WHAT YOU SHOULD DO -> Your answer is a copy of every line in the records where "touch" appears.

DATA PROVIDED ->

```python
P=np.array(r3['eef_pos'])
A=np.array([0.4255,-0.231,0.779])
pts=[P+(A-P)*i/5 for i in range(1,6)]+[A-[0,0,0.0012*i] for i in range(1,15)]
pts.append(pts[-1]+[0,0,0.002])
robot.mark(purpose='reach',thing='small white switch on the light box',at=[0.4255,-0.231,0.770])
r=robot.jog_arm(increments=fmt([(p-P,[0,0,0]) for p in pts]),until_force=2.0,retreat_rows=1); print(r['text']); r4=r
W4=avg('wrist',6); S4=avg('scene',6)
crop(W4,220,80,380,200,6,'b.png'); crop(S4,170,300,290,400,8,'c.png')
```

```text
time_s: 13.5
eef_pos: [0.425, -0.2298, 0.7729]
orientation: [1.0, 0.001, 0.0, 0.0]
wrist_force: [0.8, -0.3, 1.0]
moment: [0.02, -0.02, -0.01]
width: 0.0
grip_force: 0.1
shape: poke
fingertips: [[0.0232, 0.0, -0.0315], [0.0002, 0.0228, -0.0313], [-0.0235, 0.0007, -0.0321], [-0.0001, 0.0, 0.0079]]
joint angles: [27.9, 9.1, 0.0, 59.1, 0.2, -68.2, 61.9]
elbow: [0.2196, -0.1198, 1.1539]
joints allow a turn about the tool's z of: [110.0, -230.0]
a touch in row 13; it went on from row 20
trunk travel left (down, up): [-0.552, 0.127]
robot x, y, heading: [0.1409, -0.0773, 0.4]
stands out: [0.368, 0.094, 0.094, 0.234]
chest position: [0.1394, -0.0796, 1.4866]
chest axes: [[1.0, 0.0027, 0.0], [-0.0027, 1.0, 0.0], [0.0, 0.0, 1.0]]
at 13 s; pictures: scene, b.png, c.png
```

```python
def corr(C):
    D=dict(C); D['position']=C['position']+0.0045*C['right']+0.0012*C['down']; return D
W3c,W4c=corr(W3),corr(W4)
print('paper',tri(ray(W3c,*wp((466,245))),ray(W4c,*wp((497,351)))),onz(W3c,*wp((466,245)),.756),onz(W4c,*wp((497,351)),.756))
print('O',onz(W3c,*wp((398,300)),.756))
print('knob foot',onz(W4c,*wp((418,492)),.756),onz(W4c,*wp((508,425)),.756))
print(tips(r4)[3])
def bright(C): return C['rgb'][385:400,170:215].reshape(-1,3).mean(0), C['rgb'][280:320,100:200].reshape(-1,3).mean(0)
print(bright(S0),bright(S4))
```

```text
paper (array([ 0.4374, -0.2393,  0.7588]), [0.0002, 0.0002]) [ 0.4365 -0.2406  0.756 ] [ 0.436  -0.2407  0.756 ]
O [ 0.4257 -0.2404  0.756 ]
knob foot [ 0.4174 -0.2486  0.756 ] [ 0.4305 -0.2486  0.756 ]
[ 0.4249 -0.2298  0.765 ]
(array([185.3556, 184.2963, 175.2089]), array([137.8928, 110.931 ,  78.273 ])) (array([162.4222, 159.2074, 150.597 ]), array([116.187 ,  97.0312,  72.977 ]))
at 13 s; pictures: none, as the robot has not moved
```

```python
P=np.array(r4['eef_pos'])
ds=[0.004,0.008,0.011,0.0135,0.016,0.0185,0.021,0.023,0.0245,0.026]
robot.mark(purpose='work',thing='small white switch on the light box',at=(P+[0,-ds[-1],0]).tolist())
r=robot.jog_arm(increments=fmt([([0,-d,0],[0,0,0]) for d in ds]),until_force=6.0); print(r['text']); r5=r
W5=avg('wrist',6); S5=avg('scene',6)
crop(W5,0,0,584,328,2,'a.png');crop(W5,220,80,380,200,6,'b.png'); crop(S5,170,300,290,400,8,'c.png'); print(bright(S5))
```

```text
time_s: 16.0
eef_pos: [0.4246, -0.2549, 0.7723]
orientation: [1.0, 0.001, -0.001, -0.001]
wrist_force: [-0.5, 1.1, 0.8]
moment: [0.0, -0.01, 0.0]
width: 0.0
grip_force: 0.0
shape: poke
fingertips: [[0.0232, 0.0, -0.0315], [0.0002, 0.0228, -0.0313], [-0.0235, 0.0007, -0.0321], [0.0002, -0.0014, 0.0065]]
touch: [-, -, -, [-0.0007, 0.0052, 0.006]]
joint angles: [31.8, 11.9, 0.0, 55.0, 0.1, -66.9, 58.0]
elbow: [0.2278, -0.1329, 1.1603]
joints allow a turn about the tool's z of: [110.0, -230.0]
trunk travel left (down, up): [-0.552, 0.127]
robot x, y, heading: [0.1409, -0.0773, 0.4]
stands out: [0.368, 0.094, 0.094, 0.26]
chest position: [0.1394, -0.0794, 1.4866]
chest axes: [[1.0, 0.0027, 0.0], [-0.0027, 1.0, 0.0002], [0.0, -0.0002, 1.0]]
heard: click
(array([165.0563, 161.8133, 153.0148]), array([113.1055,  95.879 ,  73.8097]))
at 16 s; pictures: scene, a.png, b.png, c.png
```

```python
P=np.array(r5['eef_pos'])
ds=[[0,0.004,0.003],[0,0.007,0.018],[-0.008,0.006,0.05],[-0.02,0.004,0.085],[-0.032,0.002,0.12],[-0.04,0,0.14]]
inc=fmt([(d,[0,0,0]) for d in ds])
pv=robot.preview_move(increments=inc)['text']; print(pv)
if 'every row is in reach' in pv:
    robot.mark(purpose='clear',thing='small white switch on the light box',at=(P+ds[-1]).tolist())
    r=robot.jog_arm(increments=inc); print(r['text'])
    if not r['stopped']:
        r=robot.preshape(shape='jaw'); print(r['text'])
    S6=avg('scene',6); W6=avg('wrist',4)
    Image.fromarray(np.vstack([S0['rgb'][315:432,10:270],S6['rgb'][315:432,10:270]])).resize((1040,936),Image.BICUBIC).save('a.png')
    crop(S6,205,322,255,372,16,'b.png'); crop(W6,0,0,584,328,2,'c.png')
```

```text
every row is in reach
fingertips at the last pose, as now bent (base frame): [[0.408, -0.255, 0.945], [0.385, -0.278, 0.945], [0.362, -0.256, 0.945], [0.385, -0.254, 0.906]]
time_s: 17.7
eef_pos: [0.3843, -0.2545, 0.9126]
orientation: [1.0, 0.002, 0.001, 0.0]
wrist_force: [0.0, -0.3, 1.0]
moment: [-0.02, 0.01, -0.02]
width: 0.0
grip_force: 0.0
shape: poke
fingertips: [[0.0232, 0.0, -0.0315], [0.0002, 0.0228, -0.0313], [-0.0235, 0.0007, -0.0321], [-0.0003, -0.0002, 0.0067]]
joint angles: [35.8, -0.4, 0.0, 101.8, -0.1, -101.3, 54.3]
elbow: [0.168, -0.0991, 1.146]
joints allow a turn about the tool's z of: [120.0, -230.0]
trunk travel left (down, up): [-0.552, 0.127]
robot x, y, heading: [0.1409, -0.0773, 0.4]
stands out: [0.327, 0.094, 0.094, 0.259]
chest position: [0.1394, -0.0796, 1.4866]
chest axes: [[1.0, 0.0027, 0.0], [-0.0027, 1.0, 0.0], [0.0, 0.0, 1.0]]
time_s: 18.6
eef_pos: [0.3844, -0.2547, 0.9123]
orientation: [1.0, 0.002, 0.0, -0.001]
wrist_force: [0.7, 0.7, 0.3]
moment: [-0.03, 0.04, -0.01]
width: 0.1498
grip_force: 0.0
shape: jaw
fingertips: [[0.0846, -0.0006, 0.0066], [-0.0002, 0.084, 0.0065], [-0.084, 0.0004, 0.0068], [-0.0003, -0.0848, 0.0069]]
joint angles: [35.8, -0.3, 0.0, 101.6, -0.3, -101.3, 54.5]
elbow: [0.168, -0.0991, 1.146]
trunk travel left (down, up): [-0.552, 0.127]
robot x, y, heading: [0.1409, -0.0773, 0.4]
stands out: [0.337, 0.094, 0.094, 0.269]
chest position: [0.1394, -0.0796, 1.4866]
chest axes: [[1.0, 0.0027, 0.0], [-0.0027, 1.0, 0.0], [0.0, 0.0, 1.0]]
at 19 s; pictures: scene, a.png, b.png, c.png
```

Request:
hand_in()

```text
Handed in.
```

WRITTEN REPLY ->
a touch in row 13; it went on from row 20
touch: [-, -, -, [-0.0007, 0.0052, 0.006]]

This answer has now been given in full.